Olhos secos observam o mundo.
Olhos negros, emanando luz, cegos da visão, nutridos de ilusão.
Viajo na loucura da impossibilidade da perfeição. Repouso nos seios da lixeira do Universo.
Viajo. Repouso.
Viajo enquanto repouso.
A mente desenvolve-se sem os cinco sentidos. Não entra em contacto com o espaço e repousa. Permanece sóbria de estrume que não serve para fazer crescer e, sem qualquer adubo, cresce sozinha, mais do que nunca, guardando os sentidos num lugar especial, sem qualquer cadeado, pois o mundo não procura os meus sentidos: afasta-se deles porque tem medo de os enfrentar.
Mas a mente desenvolve-se com os cinco sentidos. Simplesmente estão escondidos para não afectarem em demasia. Os sentidos matam certos raciocínios. Metem medo. E a mente esconde-se e fica confusa. Mente a mente à mente. E o mundo desmentaliza-se no interior de algo direito.
Por isto, se escondem sentidos.
Por isto, observo com os olhos cegos.
Por isto, esmurro o nariz para se encher de sangue e sentir o odor do meu sangue enquanto me encontro no meio do lixo.

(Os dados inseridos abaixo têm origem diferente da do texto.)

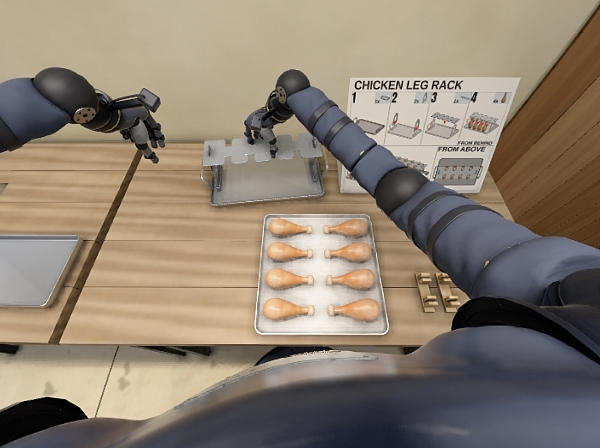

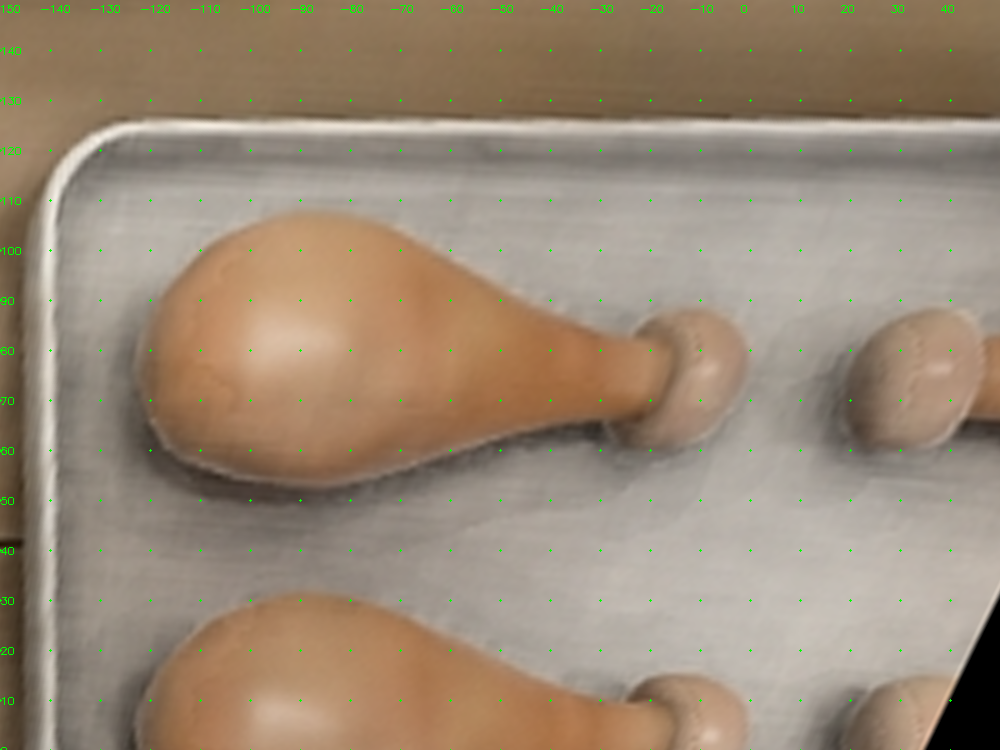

Por isto, fecho a boca enquanto saboreio o pó deixado pelo ácaros que o mundo deixou aparecer.
Por isto, rasgo os meus neurónios para poder sentir o mundo.
Por isto, encho os tímpanos de luz de cheiro para ouvir o vento passar com a palavras sem valor.

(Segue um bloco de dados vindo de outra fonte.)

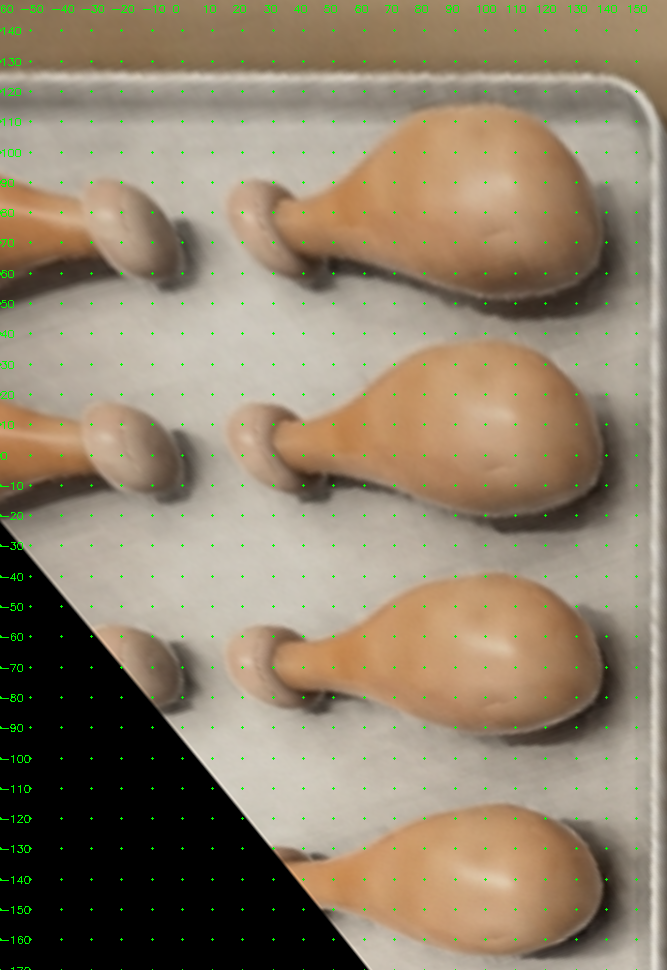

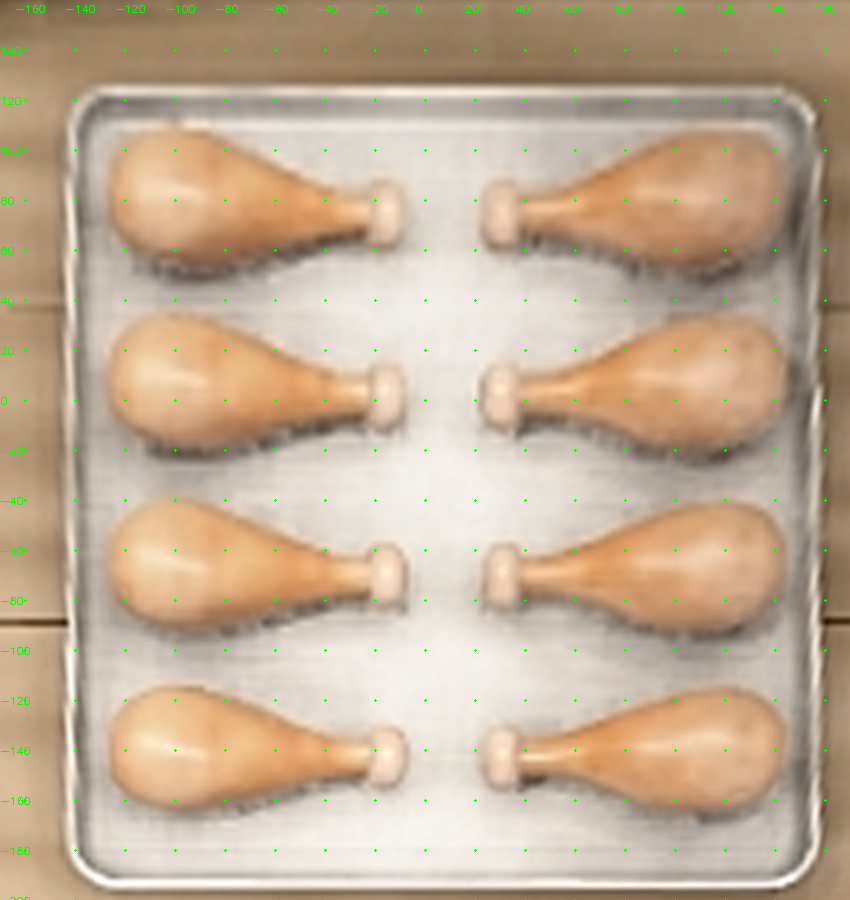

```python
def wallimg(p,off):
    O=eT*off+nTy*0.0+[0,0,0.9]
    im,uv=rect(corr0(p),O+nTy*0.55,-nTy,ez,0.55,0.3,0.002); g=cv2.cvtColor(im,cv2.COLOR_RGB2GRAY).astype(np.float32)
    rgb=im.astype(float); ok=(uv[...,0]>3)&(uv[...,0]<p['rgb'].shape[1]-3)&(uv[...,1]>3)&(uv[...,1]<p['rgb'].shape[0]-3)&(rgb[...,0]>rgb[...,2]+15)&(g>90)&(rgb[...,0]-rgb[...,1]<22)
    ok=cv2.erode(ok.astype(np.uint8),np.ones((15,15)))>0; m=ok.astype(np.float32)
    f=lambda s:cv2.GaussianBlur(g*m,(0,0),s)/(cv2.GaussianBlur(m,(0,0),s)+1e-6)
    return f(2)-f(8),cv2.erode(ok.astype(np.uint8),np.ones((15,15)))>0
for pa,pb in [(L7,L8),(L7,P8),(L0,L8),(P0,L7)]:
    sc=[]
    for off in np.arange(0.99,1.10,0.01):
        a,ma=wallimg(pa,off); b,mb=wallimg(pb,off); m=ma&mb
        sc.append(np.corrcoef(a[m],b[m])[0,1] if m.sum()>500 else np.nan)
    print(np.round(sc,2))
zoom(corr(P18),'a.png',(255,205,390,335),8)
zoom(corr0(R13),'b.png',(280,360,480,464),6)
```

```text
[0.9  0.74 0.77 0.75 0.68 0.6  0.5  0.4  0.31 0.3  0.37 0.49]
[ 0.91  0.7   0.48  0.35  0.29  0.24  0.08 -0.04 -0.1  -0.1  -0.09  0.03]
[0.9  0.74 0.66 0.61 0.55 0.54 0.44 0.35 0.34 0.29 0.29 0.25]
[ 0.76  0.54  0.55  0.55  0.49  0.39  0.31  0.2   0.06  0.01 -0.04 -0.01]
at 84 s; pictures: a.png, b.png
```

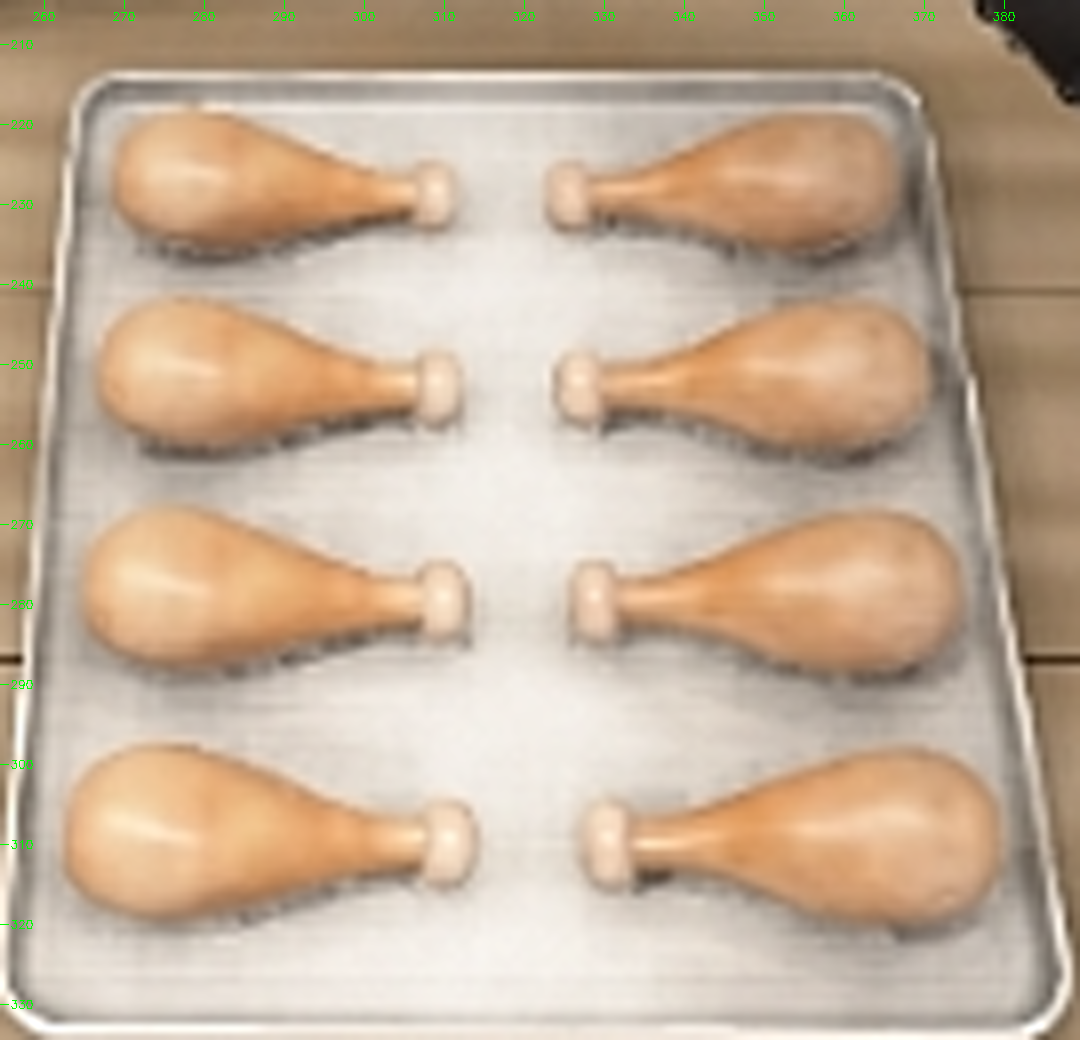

Por isto, talvez chegue a algum lado.

07 agosto 2011

O Sonho



São passos. Pequenos passos, grandes passos. Mas são passos. Pluralmente longe do singular. Multiplicações do que é uno, somas do que é multiplicado. Os menos não se tornam mais e os mais não são positivos. O que é agora amanhã será diferente. Ou talvez não. O que é feito agora terá consequências no futuro: bom, mau, bom, mau, bom, mau... Bom e mau. Nada é simplesmente bom. Nada é simplesmente mau. Não há sorte nem azar.

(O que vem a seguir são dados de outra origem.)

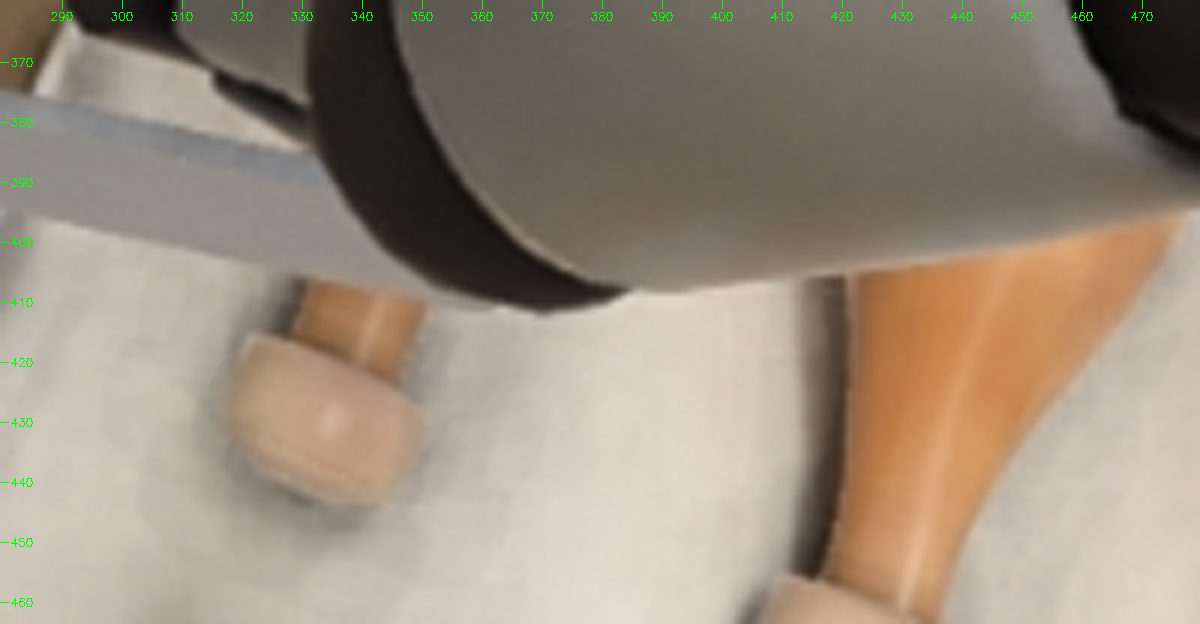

Somos oportunistas. Tudo não passa da escolha das opções e de agir sobre elas. Ou não agir, se a opção for essa. Nunca existe apenas um caminho possível. Mas apenas uma escolha existe. Por mais que se escolha uma estrada, se se voltar atrás não se estará a voltar atrás no tempo e o rasto da passagem irá estar sempre presente de alguma forma. Se se voltar atrás no tempo, também uma marca irá ficar no tempo. Tudo o que for feito será de cada um. As responsabilidades caem sobre a atitude de cada um perante cada situação. Há que assumi-la. Em vez de serem culpabilizados os outros pela miséria, há que agir em nome próprio em vez de se ficar a chorar à espera que nasça felicidade de cada lágrima.
Neste mundo é raro aquele que estica a mão ao outro em qualquer ocasião. Mas é importante que se aprenda a oferecer. Ainda assim, torna-se ainda mais importante que se seja capaz de viver sozinho, quando o mundo parece que atormenta as nossas acções, tentando levar a nossa vida mental no caminho da morte. Não pode ser. Há que estar preparado. Há que estar preparado para a traição e para o abandono. Para viver sozinho num quarto escuro e mesmo assim criar luz nesse quarto. Há que saber acreditar em si mesmo e continuar a lutar pelos seus sonhos, mesmo quando nada parece estar certo. Porque até que o coração deixe de bater, até que os pulmões deixem de fazer inspirar e expirar, até que o corpo não consiga mexer uma única célula de acordo com o pensamento e a força de vontade de cada um, será possível chegar a um sonho, passo a passo, mais curto, mais longo.
Somos nos que agimos conforme os nossos desejos. Se o desejo é lutar, então lutamos; se o desejo é morrer, então morremos. Ninguém lutará tanto quanto nós podemos lutar pelo nosso sonho. Por isso mesmo há que trabalhar por ele. Há que agir.
E o que é um sonho? Um sonho, digo eu, é a morte da vida. Quando estamos a morrer, pensamos no que fizémos ao longo da vida até esse momento. Fizémos coisas boas? Orgulhamo-nos de nós mesmos? Ficámos parados ou démos passos? Quantos passos? Quão perto nos aproximámos de conseguir aquilo? E a outra coisa? Conseguimos? Conseguimos! E aquilo? Conseguimos! E aquilo?! Estivémos quase! Porquê?! Talvez por não o termos feito da melhor maneira... Mas tentámos? Sim! Tentámos mesmo?! Da forma que achámos melhor! Então há que morrer com um sorriso na cara e acreditar que vivemos bem, pois agimos conforme o que queríamos.
Por vezes o produto não depende apenas da nossa força de vontade, mas também da dos outros. Nestes casos, a nossa força serve para conseguir seguir em frente e realizar o nosso sonho.